Results from a randomized trial

Ned Sacktor, S. Miyahara, L. Deng, S. Evans, G. Schifitto, B. A. Cohen, R. Paul, K. Robertson, B. Jarocki, K. Scarsi, R. W. Coombs, Mary Christine Zink, A. Nath, E. Smith, R. J. Ellis, E. Singer, J. Weihe, S. McCarthy, L. Hosey, D. B. Clifford

Research output: Contribution to journalArticle

Abstract

Objective: We conducted a study of minocycline to assess its safety, tolerability, and efficacy for the treatment of HIV-associated cognitive impairment. Methods: HIV-1-infected individuals with progressive neurocognitive decline were enrolled in a double-blind, placebo-controlled study of minocycline. Participants were randomized to receive minocycline 100mgor matching placebo orally every 12 hours. The primary efficacy measure was change in a neuropsychological test composite z score (NPZ-8) from baseline to week 24. Measures of safety included the frequency of adverse events and changes over time in laboratory tests. After 50% of participants completed the double-blind phase, an interim analysis of futility for the primary outcome measure was performed, and our Data and Safety Monitoring Board recommended early study termination. Results: A total of 107 HIV-1-infected individuals with cognitive impairment were enrolled. The minocycline group did not show improvement in the primary outcome measure (NPZ-8) (mean 24-week change = 0.12) compared to placebo (mean 24-week change = 0.17) (95% confidence interval = [-0.26, 0.39], p = 0.70). There were few severe adverse events or laboratory abnormalities in either treatment group.
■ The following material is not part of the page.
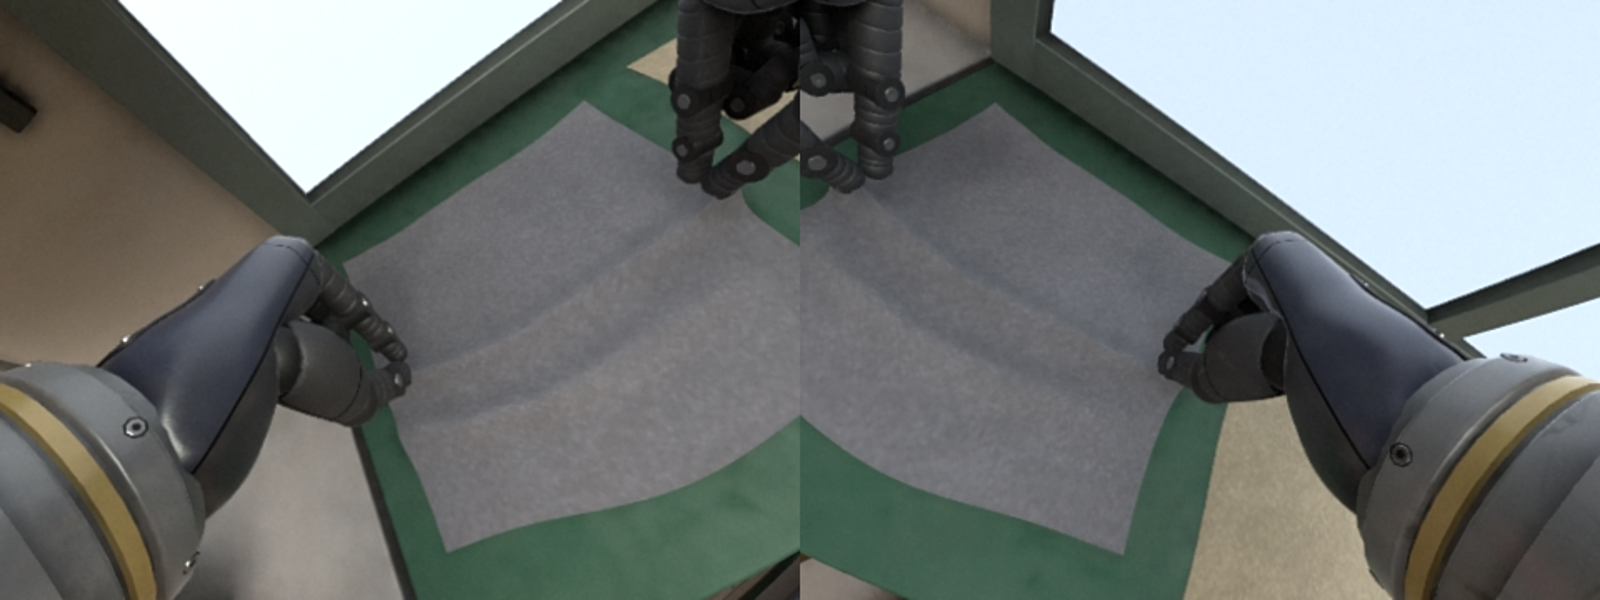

Conclusion: Minocycline was safe and well-tolerated in individuals with HIV-associated cognitive impairment, but cognitive improvement was not observed. Classification of evidence. This interventional study provides Class II evidence for the safety, tolerability, and efficacy of minocycline for the treatment of HIV-associated cognitive impairment.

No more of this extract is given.